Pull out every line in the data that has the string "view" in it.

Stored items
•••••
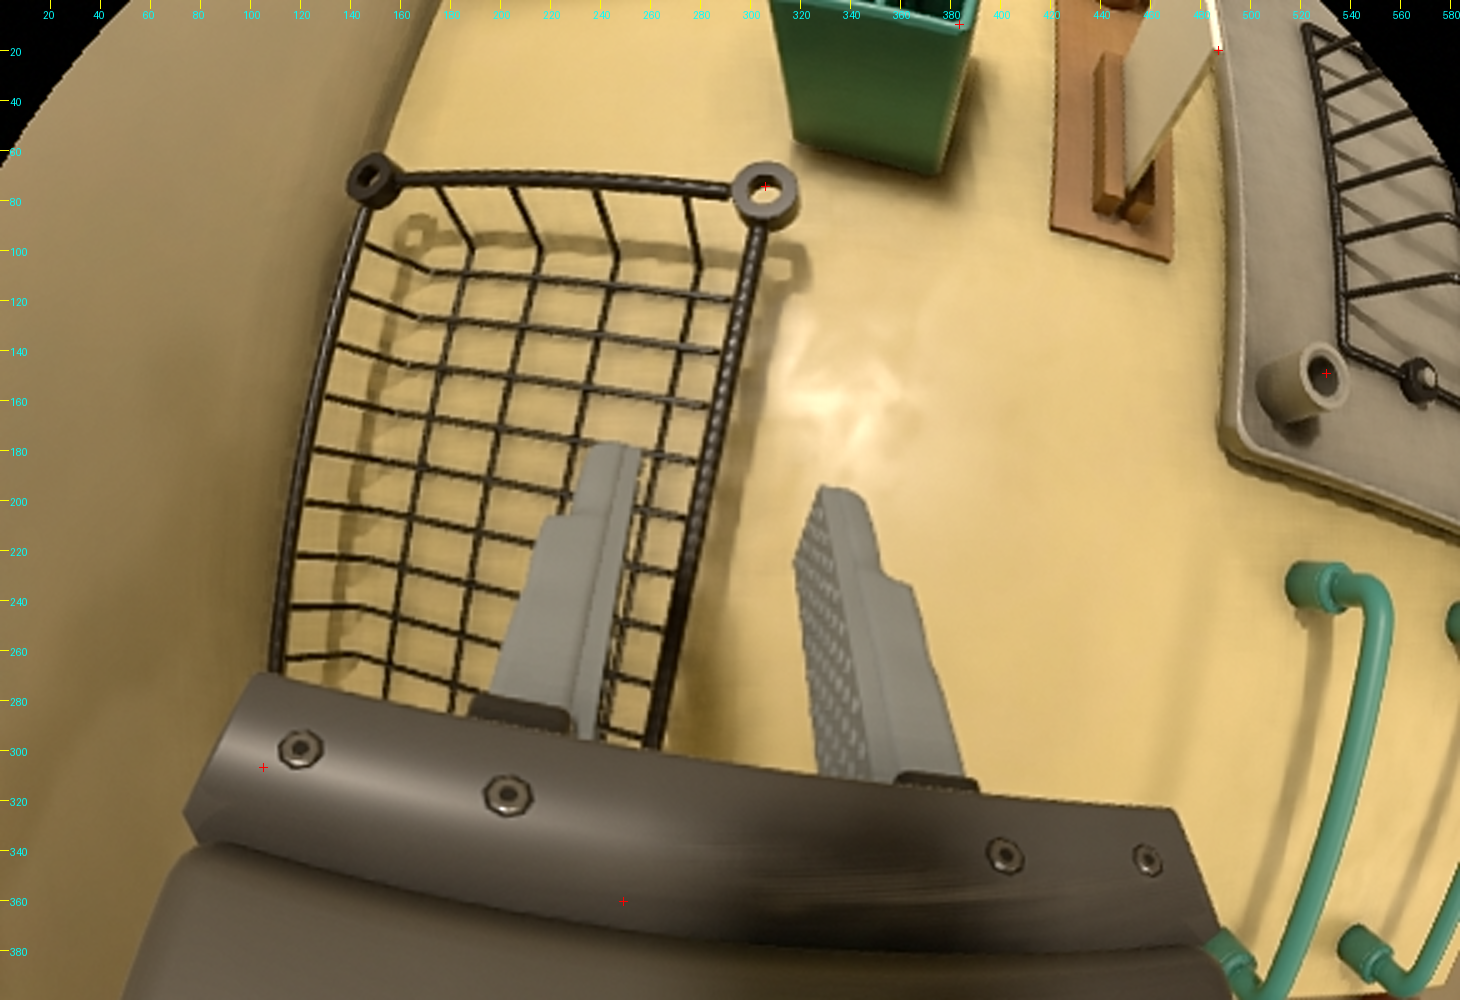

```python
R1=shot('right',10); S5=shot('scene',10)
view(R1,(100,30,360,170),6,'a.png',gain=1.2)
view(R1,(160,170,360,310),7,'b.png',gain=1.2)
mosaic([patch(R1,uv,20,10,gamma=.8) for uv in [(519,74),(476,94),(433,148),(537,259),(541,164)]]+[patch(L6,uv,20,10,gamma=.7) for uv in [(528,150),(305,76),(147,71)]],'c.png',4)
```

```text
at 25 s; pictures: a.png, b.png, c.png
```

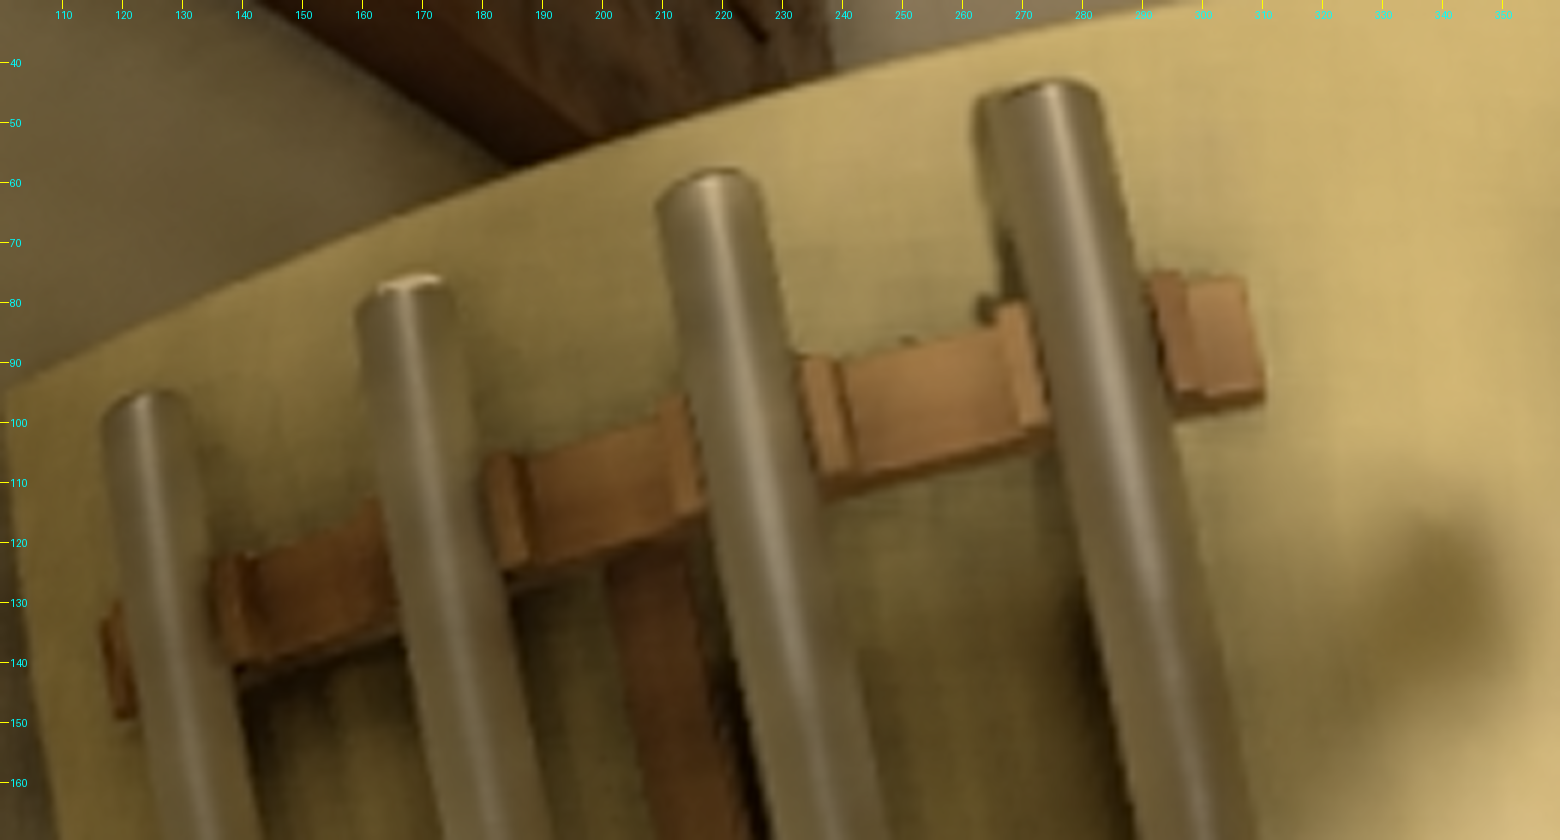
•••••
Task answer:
view(R1,(100,30,360,170),6,'a.png',gain=1.2)
view(R1,(160,170,360,310),7,'b.png',gain=1.2)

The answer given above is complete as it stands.